With things shifting around the internet the past year, and also just…Having been on the internet for awhile now, I feel like this saying, while decent as a cautionary measure…May not really hold up past that. Am I being a little naive though?
Is some decade(s) old post of mine from some old forum really still floating around somewhere out there on some random old server chugging along?
I feel like even in the corporate web, a bunch of that old data’s probably been long lost courtesy of costcutting measures and businesses going under.
I think it’s less that it DOES exist forever and more that it CAN exist forever
You can’t guarantee that every copy was deleted, even if you can’t find it with a Google search.
Say you were able to check every accessible location on the internet, and you made sure it was deleted, you can’t guarantee that someone didn’t save it locally only to upload it again at a future date.
Anything that you want disappear will exist forever. Anything you want preserved will disappear tomorrow.
It depends, I think. If it’s a scurrilous, untrue rumour about your sexual habits, then it will be preserved indefinitely. If it’s some critical information, that is only published in one place, and you need to cite it for a paper, then it’s either gone or modified beyond recognition.

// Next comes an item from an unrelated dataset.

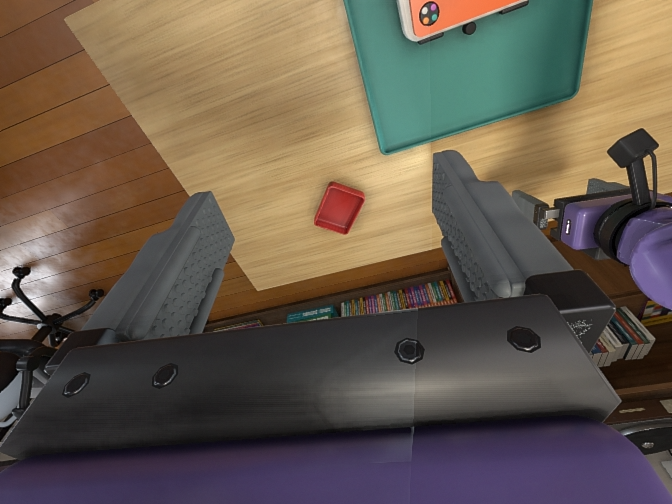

If it’s some critical information, that is only published in one place, and you need to cite it for a paper, then it’s either gone or modified beyond recognition.
So the critical information may be best preserved if in some way associated with unscrupulous, dubious information? Or in other words, the tried and true folktale/embellishment transmission method?
Did you know I have a tattoo on my breasts? It’s the full text of “New Economist Intelligence Unit Report: Open Banking – Revolution or Evolution?” from Temenos.
Sometimes entire journals disappear (or maybe they never existed to begin with)
https://blog.computationalcomplexity.org/2023/12/where-do-journals-go-to-die.html
The things on the Internet are forever… except for that one thing you saw years ago that you can’t find anymore. Everyone has their Internet white whales (or Holy Grails).
I think it still holds as a metaphor.
Pencil strokes can be erased easily, but pen strokes can’t. They will still fade over time, or the library can catch fire, but it’s not under your direct control.